At the Many Voices, Many Places - Electronically Enabling Communities
for An Information Society Colloquium
http://www.ccnr.net/prato2003/
held in September 2003 at the Monash University Centre in Prato, Italy
a group of participants from some 7 countries and representing a variety of
universities and research networks agreed to proceed to the creation of
a formal Community Informatics Research Network (.Org) (CIRN).
There was an agreement by the CIRN Interim Committee of the Whole that
the organization would be open to participation and membership by
individuals, institutions, for profit and not for profit enterprises and networks,
with an active interest and involvement in Community Informatics
Research and particularly those from Developing Countries.

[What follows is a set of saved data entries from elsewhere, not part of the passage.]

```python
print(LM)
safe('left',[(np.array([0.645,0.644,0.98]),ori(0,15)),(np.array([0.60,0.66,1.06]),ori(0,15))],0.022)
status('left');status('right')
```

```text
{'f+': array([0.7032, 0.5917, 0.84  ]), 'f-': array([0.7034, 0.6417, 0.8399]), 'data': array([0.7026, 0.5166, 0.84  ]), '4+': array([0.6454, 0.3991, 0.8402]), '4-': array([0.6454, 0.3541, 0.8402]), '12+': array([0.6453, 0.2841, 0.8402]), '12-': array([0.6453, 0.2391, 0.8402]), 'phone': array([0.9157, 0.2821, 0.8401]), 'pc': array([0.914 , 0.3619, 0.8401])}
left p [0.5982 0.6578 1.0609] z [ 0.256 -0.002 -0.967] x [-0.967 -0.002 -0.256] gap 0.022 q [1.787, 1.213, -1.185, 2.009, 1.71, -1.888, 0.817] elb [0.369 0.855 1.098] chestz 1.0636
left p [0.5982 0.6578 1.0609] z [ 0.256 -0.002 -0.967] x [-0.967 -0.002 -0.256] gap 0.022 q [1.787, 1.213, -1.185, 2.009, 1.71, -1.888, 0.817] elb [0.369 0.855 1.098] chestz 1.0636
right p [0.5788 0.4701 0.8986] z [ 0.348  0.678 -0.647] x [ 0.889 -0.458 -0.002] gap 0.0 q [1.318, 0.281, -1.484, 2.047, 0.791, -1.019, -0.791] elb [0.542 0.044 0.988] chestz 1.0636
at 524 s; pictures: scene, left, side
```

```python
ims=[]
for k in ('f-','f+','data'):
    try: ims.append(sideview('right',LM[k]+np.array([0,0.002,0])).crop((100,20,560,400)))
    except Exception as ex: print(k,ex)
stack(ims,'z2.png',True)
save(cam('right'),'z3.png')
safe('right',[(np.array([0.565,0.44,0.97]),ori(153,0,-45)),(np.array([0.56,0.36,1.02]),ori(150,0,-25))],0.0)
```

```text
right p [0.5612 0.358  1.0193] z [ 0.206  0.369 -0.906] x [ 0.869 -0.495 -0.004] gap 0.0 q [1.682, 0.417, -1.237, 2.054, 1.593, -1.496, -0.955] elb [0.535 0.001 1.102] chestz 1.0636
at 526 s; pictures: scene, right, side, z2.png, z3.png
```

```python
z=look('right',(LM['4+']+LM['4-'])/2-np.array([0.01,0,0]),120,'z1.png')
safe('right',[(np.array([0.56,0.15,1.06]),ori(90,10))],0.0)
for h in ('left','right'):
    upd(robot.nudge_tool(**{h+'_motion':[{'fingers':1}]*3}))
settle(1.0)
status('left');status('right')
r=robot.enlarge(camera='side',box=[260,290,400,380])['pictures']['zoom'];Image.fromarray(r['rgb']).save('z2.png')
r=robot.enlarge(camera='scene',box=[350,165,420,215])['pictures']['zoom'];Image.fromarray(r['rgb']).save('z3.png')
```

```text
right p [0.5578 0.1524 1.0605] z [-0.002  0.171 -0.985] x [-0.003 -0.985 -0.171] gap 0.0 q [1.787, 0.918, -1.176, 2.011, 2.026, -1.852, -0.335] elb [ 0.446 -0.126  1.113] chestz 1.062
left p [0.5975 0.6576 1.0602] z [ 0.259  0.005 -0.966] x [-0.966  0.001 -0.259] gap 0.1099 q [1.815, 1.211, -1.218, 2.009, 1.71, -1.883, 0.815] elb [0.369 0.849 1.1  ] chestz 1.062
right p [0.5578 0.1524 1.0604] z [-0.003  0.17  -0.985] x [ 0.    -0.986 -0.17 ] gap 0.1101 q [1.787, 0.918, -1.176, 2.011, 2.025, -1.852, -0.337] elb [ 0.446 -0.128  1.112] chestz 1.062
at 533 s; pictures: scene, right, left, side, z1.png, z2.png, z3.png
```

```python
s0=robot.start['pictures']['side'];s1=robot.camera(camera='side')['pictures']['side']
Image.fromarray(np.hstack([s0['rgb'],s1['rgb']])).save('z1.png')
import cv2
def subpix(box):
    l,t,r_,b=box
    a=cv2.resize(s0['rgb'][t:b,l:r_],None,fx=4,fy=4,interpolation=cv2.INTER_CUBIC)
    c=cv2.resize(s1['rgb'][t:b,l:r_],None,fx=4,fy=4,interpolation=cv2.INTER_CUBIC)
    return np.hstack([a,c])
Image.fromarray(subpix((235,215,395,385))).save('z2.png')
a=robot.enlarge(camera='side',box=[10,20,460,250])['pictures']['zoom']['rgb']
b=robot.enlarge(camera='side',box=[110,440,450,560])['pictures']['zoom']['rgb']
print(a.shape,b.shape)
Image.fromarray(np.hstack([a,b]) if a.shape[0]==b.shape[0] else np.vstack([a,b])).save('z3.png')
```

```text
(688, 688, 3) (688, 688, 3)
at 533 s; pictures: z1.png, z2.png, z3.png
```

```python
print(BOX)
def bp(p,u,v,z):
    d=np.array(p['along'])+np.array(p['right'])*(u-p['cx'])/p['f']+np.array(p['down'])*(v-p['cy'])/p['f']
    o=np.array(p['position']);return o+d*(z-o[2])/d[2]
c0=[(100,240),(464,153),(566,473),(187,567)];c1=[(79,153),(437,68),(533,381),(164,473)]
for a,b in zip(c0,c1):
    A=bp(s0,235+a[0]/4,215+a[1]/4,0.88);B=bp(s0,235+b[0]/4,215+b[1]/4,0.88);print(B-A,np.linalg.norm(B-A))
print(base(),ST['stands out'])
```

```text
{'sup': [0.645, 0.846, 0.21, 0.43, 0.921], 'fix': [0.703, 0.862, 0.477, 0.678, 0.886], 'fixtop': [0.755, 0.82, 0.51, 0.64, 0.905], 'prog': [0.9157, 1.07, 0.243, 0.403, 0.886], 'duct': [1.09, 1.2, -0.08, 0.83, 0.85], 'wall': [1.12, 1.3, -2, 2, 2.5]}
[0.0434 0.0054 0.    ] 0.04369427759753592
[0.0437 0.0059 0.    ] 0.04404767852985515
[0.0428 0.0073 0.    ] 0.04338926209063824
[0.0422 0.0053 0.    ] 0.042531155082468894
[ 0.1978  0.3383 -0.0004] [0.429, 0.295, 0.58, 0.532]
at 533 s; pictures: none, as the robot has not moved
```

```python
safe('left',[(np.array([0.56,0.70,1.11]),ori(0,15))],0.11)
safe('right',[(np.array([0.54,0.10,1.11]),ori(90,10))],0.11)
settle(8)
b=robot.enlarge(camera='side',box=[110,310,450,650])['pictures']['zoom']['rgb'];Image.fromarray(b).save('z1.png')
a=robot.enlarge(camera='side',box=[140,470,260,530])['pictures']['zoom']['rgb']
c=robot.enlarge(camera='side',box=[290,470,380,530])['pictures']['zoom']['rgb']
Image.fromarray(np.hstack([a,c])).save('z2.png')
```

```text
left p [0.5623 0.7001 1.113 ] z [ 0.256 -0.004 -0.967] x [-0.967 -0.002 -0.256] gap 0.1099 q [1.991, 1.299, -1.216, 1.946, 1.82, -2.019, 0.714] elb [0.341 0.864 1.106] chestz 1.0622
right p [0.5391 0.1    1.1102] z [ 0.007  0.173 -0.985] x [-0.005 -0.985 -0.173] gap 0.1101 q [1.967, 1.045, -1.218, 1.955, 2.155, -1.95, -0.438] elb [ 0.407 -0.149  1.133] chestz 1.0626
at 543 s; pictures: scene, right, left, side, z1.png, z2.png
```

The approach agreed to was also that this organisation would seek to
build a network of the related organizations that for subject, language
or other reasons feel more comfortable operating on their own. In other
words it would be pro-actively facilitating the formation of a structured
open network among CI research groups.
An invitation was extended by Dr. Peter Day and Brighton University
(UK) to host CIRN's first research conference in the spring of
2004. The Founding conference of CIRN it was agreed, would be hosted by
Monash University at the Prato Centre (Italy) in late September 2004.
Those with an interest in either affiliating with the Network or learning more
about it are invited as the first reasonable step to subscribe to the CI
Research list or to the more general Community Informatics interest list.
To subscribe send a message
To: sympa@vancouvercommunity.net
Message:
Subscribe CIResearchers
And/or Communityinformatics
Regional focal point of the CIRN in the CIS region is the Centre
of Community Networking and Information Policy Studies (CCNS)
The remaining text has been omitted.